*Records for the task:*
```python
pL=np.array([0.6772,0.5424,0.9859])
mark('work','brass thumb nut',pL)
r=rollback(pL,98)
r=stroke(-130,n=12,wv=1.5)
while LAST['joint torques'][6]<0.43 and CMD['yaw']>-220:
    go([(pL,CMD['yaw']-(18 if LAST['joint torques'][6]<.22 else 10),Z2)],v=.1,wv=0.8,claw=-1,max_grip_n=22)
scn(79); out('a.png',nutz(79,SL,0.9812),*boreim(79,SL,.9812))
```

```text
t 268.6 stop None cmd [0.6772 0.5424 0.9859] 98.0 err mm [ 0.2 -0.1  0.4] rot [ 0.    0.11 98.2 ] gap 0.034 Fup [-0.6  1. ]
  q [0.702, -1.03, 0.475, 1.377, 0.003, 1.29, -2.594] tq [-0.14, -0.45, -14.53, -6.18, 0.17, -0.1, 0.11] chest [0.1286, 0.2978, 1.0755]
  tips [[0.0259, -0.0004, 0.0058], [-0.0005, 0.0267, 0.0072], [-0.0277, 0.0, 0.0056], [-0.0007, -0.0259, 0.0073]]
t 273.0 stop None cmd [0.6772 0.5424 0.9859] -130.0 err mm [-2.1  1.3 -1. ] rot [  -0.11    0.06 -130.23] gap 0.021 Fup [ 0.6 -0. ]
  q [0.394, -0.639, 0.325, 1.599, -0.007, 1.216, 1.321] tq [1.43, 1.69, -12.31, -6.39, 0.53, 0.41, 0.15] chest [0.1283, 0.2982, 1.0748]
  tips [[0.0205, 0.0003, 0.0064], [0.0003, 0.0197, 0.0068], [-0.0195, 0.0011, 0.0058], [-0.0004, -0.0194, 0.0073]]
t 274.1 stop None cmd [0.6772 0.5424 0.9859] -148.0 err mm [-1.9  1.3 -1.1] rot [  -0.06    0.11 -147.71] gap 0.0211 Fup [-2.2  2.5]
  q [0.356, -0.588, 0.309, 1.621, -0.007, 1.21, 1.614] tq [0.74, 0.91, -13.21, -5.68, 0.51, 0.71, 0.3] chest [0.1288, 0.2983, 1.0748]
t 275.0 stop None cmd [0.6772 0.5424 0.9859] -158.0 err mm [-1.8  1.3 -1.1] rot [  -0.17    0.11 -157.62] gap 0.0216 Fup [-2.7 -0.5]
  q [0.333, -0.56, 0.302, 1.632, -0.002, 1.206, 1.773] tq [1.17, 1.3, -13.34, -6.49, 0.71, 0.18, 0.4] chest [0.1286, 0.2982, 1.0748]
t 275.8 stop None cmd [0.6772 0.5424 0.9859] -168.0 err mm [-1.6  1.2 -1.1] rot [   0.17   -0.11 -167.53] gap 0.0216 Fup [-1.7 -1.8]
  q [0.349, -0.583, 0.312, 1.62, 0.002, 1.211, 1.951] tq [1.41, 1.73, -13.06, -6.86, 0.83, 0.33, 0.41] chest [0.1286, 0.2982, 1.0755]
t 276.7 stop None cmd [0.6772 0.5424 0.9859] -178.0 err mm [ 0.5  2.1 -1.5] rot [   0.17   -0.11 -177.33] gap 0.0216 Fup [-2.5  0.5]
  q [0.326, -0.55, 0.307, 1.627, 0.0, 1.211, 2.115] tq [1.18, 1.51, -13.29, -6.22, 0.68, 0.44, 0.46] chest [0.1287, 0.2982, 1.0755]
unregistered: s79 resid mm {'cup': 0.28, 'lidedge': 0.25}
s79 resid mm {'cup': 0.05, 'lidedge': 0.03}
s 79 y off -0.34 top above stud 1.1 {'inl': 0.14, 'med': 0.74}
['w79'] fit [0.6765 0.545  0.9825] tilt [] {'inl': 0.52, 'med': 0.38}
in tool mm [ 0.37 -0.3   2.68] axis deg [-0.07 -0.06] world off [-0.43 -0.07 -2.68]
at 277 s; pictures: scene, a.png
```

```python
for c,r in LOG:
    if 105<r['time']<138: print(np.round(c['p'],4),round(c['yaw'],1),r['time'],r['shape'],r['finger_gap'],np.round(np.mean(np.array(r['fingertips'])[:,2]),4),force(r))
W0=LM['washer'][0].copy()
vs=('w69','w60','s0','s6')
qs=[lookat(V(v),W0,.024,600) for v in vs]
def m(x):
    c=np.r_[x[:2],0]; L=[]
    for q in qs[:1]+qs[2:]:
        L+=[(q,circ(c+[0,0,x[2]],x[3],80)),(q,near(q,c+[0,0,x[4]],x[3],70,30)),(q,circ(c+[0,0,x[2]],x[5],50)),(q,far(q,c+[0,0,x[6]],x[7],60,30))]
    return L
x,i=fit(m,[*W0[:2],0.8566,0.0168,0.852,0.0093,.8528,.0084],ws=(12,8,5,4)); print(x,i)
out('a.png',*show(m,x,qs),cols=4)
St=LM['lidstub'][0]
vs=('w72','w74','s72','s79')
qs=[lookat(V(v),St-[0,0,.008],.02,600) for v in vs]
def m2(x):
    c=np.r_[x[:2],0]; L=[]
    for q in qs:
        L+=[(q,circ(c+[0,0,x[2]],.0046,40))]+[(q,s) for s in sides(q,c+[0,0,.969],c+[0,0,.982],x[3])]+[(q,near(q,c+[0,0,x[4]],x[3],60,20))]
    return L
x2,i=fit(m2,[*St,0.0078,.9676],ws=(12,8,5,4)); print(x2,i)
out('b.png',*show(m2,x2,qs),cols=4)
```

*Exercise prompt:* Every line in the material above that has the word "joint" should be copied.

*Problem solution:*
while LAST['joint torques'][6]<0.43 and CMD['yaw']>-220:
    go([(pL,CMD['yaw']-(18 if LAST['joint torques'][6]<.22 else 10),Z2)],v=.1,wv=0.8,claw=-1,max_grip_n=22)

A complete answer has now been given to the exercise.